Retired Southeast literature professor Max Cordonnier takes own life after recent illnesses
Thursday, June 1, 2006
Retired Southeast Missouri State University professor and well-known local artist Max Cordonnier took his own life at his home, Cape Girardeau County Coroner John Clifton said Wednesday.
Cordonnier, known for computer-enhanced art filled with images from literature and mythology, was 71. He had retired from the university in 1992 after 31 years as professor of English teaching courses in Romantic- and Victorian-era English literature.
Cordonnier, who friends said had been in declining health, was found shortly before noon Wednesday by a neighbor checking why he had not retrieved the morning newspaper from his doorstep, Clifton said.
Clifton did not release details of the death, which he ruled a suicide.
Friends recalled Cordonnier as a gentle, generous man who threw himself into art after his retirement. He was a member of the Visual Arts Cooperative and, in 2005, he and other members donated artwork to raise money for Asian tsunami and Hurricane Katrina relief.
"His pieces were very complex, and he actually put a little statement next to his artwork explaining it," said Craig Thomas of the cooperative. "Each was an interesting piece that always raised questions when you looked at it."
News of the death came as a shock to Thomas, who said he had visited Cordonnier Tuesday.
Recent illnesses had slowed Cordonnier, friends said. He was an energetic walker, joining fellow retired professors Henry Sessoms and Martin Needles on walks around Cape Girardeau that stretched four to five miles.
Their destinations, Sessoms said, included walks to watch construction of the Bill Emerson Memorial Bridge, the River Campus and the new federal courthouse.
"He deserves recognition," Sessoms said. "He was such a wonderful person."
In earlier years, Cordonnier's exercise routine also included a strong golf game and tennis. The tennis games continued up to a few months ago, said friend John Bierk, also a retired professor of English.
"He had a very droll sense of humor," Bierk said. "He was very quiet, very gentle. He had a tremendous variety of friends on almost any part of the religious, political or social spectrum. He was able to make people feel safe and secure rather than in conflict with him."
Along with teaching hundreds of students over the years, Cordonnier helped establish the Cape Rock in 1965, a literary magazine that survives to this day as a venue for new and established poets from across the nation and the world.
His art was like a difficult poem, Bierk said. "His art is really like a montage of real figures out of history, mythological figures and figures he created.

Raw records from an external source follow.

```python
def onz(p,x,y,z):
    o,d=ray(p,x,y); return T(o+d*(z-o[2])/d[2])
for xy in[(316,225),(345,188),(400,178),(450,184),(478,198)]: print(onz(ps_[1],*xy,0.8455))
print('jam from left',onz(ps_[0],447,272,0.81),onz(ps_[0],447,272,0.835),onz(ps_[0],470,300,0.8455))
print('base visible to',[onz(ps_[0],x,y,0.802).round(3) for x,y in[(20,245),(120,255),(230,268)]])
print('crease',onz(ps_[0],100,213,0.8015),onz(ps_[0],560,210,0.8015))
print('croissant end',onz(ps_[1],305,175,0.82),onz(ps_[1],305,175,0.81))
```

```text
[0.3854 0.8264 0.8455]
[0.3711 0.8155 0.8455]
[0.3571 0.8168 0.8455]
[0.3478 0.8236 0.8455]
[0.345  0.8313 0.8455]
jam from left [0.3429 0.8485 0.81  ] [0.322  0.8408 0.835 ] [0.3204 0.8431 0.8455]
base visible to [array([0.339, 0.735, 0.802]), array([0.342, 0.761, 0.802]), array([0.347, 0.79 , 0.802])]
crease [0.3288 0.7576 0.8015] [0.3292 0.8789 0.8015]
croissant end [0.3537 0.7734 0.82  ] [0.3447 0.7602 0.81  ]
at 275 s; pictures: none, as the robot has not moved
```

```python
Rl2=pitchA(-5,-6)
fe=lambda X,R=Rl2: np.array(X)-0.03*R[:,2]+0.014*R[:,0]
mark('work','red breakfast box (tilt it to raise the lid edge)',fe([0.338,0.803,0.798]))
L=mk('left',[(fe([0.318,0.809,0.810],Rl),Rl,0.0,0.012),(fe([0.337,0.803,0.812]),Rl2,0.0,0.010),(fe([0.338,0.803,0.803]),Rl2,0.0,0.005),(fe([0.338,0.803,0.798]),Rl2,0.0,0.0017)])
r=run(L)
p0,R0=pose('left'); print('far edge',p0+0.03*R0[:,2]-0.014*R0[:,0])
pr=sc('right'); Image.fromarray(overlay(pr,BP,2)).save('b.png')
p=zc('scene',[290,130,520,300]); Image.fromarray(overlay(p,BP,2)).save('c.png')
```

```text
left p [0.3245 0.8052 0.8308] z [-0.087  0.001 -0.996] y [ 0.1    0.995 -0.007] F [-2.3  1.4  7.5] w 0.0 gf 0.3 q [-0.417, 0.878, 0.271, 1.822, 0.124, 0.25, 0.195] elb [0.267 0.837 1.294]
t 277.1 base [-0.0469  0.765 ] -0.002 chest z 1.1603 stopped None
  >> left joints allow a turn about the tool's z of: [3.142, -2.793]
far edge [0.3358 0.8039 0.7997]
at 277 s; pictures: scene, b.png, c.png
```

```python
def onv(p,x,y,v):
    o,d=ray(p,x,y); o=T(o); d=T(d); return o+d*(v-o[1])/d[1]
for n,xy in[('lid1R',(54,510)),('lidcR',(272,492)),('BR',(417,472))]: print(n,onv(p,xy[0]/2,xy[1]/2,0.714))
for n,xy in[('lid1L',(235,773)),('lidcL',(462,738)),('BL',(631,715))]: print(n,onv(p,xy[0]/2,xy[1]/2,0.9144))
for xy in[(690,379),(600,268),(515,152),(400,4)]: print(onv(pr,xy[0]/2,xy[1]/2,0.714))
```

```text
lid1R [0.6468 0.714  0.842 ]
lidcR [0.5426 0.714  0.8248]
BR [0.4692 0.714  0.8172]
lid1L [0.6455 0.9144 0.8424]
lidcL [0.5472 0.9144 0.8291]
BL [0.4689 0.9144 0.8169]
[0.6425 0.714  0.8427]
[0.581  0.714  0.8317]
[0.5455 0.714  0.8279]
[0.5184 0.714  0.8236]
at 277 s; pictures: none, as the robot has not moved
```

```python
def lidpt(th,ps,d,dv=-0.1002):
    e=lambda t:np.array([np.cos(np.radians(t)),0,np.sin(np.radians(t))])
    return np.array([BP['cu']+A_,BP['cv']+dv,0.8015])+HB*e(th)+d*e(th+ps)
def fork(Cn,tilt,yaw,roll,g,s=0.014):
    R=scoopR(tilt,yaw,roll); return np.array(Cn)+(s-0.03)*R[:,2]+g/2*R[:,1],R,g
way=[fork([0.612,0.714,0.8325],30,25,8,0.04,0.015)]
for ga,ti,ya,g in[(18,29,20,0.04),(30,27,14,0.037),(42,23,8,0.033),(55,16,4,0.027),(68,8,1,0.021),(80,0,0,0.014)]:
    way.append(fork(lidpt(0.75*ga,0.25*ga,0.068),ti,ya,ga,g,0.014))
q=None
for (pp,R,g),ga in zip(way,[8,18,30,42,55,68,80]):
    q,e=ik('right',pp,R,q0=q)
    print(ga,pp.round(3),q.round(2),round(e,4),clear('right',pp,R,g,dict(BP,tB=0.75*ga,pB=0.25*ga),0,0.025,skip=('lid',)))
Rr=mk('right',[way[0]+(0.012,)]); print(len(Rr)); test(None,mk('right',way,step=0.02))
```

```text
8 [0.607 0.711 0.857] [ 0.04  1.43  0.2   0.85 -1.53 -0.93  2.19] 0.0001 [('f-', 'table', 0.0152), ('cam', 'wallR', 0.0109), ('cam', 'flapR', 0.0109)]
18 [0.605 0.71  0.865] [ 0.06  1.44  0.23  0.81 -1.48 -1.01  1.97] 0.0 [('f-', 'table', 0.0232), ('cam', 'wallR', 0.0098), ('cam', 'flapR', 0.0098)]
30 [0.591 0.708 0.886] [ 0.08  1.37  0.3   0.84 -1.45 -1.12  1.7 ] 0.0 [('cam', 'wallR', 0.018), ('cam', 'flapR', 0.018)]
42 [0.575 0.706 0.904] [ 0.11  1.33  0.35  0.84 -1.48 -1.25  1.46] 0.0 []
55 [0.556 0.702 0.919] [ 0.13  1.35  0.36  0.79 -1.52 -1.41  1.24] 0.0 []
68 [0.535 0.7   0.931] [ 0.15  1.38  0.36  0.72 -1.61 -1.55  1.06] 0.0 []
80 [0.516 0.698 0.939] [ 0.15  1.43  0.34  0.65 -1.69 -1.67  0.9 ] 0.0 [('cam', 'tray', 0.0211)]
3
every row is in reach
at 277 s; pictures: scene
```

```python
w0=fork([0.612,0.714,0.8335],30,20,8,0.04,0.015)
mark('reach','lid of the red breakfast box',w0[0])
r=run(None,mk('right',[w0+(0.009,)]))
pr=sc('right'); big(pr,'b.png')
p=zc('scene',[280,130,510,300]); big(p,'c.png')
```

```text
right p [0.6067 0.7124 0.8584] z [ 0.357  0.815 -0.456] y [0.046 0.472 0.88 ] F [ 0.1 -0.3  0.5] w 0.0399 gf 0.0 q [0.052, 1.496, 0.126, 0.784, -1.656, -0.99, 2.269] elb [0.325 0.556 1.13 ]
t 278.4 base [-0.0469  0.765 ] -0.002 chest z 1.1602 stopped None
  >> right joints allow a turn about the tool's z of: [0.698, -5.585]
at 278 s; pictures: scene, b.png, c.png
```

He would put them in a mixture that you could understand only if you understood all these interrelationships."
The use of computers to create or enhance his images helped him produce more art and fit with his personality, Sessoms said. While some may view computer technology as a domain of the young, he said, Cordonnier dived into it.
"Max was very much interested in technological stuff and he knew a lot more about the computer than I did," Sessoms said. "He was always up on the latest thing."
Funeral arrangements are being handled by Ford and Sons Funeral Home.